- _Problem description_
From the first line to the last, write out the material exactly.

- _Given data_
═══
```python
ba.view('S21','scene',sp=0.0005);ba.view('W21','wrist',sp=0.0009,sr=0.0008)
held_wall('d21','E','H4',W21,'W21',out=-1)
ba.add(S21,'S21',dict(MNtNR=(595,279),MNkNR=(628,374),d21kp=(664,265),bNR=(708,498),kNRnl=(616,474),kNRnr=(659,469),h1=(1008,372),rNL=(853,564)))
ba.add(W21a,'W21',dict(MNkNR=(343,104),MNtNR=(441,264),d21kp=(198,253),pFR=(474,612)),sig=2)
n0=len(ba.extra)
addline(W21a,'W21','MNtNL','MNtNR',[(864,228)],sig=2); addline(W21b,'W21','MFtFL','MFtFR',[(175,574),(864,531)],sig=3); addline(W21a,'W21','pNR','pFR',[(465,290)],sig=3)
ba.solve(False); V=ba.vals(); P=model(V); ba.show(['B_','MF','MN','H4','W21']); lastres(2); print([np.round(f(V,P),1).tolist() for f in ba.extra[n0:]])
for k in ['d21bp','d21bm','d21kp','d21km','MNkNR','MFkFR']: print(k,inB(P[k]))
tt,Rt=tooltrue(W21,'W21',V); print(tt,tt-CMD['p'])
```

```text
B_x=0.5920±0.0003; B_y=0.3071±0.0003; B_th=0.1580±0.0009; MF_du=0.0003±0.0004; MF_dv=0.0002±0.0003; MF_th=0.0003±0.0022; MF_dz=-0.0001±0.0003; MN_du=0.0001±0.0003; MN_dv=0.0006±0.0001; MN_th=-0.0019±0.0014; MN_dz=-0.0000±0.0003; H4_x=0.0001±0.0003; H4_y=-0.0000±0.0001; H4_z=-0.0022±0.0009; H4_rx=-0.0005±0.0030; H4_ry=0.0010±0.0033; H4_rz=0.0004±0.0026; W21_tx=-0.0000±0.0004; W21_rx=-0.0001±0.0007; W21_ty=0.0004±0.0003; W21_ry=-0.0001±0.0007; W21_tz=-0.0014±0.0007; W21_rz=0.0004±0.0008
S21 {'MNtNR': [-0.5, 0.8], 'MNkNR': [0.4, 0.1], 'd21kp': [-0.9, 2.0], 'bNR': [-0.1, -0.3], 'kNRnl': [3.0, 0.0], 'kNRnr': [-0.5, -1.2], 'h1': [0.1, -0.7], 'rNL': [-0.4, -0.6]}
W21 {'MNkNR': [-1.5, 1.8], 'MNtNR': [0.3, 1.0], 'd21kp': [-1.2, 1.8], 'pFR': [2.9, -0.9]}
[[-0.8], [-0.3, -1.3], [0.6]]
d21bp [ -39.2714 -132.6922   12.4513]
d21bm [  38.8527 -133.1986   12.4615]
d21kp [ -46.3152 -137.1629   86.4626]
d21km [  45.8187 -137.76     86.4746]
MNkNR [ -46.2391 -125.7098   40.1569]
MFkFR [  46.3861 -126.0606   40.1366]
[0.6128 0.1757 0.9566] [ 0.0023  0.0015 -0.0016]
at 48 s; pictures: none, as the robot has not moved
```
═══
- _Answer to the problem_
```python
ba.view('S21','scene',sp=0.0005);ba.view('W21','wrist',sp=0.0009,sr=0.0008)
held_wall('d21','E','H4',W21,'W21',out=-1)
ba.add(S21,'S21',dict(MNtNR=(595,279),MNkNR=(628,374),d21kp=(664,265),bNR=(708,498),kNRnl=(616,474),kNRnr=(659,469),h1=(1008,372),rNL=(853,564)))
ba.add(W21a,'W21',dict(MNkNR=(343,104),MNtNR=(441,264),d21kp=(198,253),pFR=(474,612)),sig=2)
n0=len(ba.extra)
addline(W21a,'W21','MNtNL','MNtNR',[(864,228)],sig=2); addline(W21b,'W21','MFtFL','MFtFR',[(175,574),(864,531)],sig=3); addline(W21a,'W21','pNR','pFR',[(465,290)],sig=3)
ba.solve(False); V=ba.vals(); P=model(V); ba.show(['B_','MF','MN','H4','W21']); lastres(2); print([np.round(f(V,P),1).tolist() for f in ba.extra[n0:]])
for k in ['d21bp','d21bm','d21kp','d21km','MNkNR','MFkFR']: print(k,inB(P[k]))
tt,Rt=tooltrue(W21,'W21',V); print(tt,tt-CMD['p'])
```

```text
B_x=0.5920±0.0003; B_y=0.3071±0.0003; B_th=0.1580±0.0009; MF_du=0.0003±0.0004; MF_dv=0.0002±0.0003; MF_th=0.0003±0.0022; MF_dz=-0.0001±0.0003; MN_du=0.0001±0.0003; MN_dv=0.0006±0.0001; MN_th=-0.0019±0.0014; MN_dz=-0.0000±0.0003; H4_x=0.0001±0.0003; H4_y=-0.0000±0.0001; H4_z=-0.0022±0.0009; H4_rx=-0.0005±0.0030; H4_ry=0.0010±0.0033; H4_rz=0.0004±0.0026; W21_tx=-0.0000±0.0004; W21_rx=-0.0001±0.0007; W21_ty=0.0004±0.0003; W21_ry=-0.0001±0.0007; W21_tz=-0.0014±0.0007; W21_rz=0.0004±0.0008
S21 {'MNtNR': [-0.5, 0.8], 'MNkNR': [0.4, 0.1], 'd21kp': [-0.9, 2.0], 'bNR': [-0.1, -0.3], 'kNRnl': [3.0, 0.0], 'kNRnr': [-0.5, -1.2], 'h1': [0.1, -0.7], 'rNL': [-0.4, -0.6]}
W21 {'MNkNR': [-1.5, 1.8], 'MNtNR': [0.3, 1.0], 'd21kp': [-1.2, 1.8], 'pFR': [2.9, -0.9]}
[[-0.8], [-0.3, -1.3], [0.6]]
d21bp [ -39.2714 -132.6922   12.4513]
d21bm [  38.8527 -133.1986   12.4615]
d21kp [ -46.3152 -137.1629   86.4626]
d21km [  45.8187 -137.76     86.4746]
MNkNR [ -46.2391 -125.7098   40.1569]
MFkFR [  46.3861 -126.0606   40.1366]
[0.6128 0.1757 0.9566] [ 0.0023  0.0015 -0.0016]
at 48 s; pictures: none, as the robot has not moved
```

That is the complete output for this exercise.